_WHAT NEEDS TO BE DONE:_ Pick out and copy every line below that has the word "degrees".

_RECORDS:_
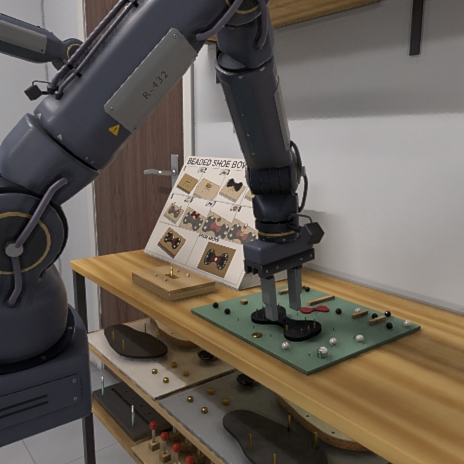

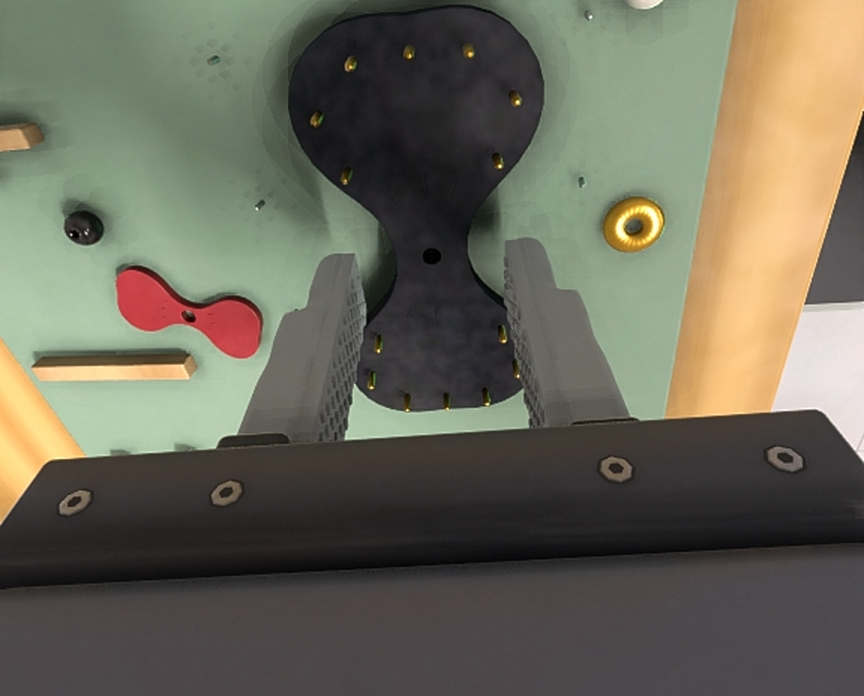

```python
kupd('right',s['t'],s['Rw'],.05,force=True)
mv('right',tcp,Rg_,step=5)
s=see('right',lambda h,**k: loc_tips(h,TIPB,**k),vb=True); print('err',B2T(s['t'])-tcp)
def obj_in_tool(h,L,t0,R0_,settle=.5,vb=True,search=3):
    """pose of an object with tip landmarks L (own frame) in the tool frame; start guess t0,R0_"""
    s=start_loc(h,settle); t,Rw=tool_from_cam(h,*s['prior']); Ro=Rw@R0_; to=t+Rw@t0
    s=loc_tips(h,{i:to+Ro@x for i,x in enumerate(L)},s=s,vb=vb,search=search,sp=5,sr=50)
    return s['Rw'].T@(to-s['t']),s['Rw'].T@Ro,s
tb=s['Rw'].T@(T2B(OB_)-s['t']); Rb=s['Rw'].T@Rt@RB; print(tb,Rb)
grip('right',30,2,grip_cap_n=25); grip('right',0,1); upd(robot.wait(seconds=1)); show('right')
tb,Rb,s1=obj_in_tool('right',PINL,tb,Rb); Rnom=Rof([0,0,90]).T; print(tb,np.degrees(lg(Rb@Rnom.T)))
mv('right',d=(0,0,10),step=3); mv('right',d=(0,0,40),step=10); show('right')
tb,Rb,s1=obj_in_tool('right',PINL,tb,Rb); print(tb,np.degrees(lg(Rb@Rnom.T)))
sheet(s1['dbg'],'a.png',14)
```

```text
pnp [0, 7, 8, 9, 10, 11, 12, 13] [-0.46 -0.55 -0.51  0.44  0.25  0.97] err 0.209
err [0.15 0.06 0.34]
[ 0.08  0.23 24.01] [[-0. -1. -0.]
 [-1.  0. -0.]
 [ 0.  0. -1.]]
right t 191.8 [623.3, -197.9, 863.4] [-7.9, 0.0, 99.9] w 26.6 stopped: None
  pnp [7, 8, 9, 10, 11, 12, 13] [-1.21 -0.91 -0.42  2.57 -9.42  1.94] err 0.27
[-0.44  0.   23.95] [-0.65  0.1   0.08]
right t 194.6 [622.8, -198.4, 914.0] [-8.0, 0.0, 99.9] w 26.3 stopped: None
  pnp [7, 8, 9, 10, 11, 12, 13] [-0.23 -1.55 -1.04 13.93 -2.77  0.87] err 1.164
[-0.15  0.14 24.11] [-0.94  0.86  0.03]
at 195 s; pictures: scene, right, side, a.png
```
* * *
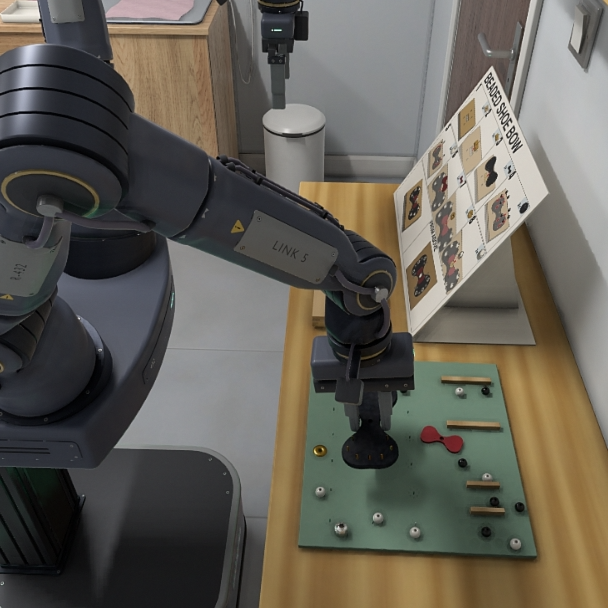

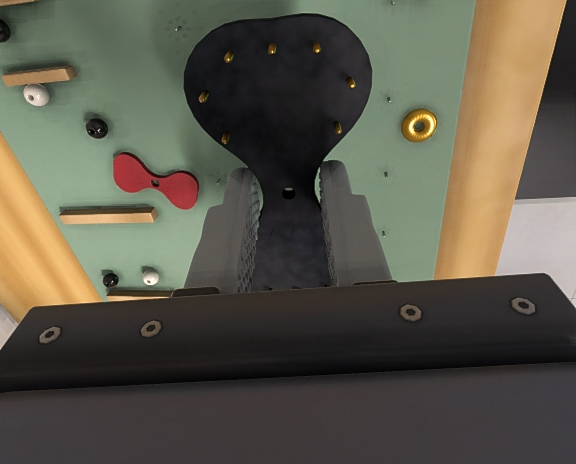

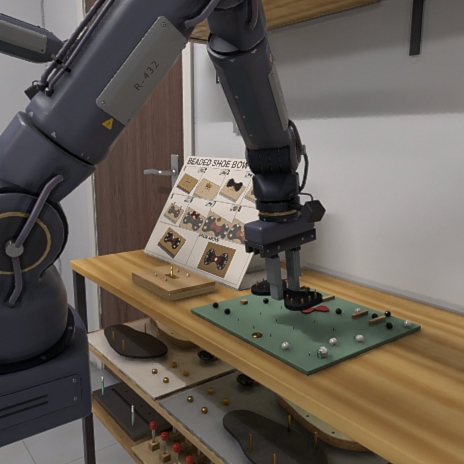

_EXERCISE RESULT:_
tb,Rb,s1=obj_in_tool('right',PINL,tb,Rb); Rnom=Rof([0,0,90]).T; print(tb,np.degrees(lg(Rb@Rnom.T)))
tb,Rb,s1=obj_in_tool('right',PINL,tb,Rb); print(tb,np.degrees(lg(Rb@Rnom.T)))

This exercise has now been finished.